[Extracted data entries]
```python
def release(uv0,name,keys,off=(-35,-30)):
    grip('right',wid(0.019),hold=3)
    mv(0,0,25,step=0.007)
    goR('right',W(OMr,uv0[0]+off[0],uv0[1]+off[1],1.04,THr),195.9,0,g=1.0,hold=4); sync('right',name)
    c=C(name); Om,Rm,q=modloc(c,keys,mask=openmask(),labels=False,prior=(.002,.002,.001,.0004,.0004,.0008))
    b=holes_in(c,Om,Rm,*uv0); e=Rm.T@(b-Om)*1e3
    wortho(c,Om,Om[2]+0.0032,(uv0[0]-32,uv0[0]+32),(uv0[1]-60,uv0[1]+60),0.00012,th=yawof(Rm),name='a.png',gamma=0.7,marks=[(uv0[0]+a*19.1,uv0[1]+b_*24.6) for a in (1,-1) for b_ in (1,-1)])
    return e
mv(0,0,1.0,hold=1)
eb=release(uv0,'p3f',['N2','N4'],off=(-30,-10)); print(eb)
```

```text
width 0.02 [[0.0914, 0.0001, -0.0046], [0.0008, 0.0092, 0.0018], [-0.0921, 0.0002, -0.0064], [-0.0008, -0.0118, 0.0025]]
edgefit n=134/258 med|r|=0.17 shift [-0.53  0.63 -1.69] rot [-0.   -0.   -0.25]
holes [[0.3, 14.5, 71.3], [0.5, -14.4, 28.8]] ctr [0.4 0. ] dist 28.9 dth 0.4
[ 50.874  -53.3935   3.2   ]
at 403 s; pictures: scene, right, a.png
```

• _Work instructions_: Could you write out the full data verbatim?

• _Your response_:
```python
def release(uv0,name,keys,off=(-35,-30)):
    grip('right',wid(0.019),hold=3)
    mv(0,0,25,step=0.007)
    goR('right',W(OMr,uv0[0]+off[0],uv0[1]+off[1],1.04,THr),195.9,0,g=1.0,hold=4); sync('right',name)
    c=C(name); Om,Rm,q=modloc(c,keys,mask=openmask(),labels=False,prior=(.002,.002,.001,.0004,.0004,.0008))
    b=holes_in(c,Om,Rm,*uv0); e=Rm.T@(b-Om)*1e3
    wortho(c,Om,Om[2]+0.0032,(uv0[0]-32,uv0[0]+32),(uv0[1]-60,uv0[1]+60),0.00012,th=yawof(Rm),name='a.png',gamma=0.7,marks=[(uv0[0]+a*19.1,uv0[1]+b_*24.6) for a in (1,-1) for b_ in (1,-1)])
    return e
mv(0,0,1.0,hold=1)
eb=release(uv0,'p3f',['N2','N4'],off=(-30,-10)); print(eb)
```

```text
width 0.02 [[0.0914, 0.0001, -0.0046], [0.0008, 0.0092, 0.0018], [-0.0921, 0.0002, -0.0064], [-0.0008, -0.0118, 0.0025]]
edgefit n=134/258 med|r|=0.17 shift [-0.53  0.63 -1.69] rot [-0.   -0.   -0.25]
holes [[0.3, 14.5, 71.3], [0.5, -14.4, 28.8]] ctr [0.4 0. ] dist 28.9 dth 0.4
[ 50.874  -53.3935   3.2   ]
at 403 s; pictures: scene, right, a.png
```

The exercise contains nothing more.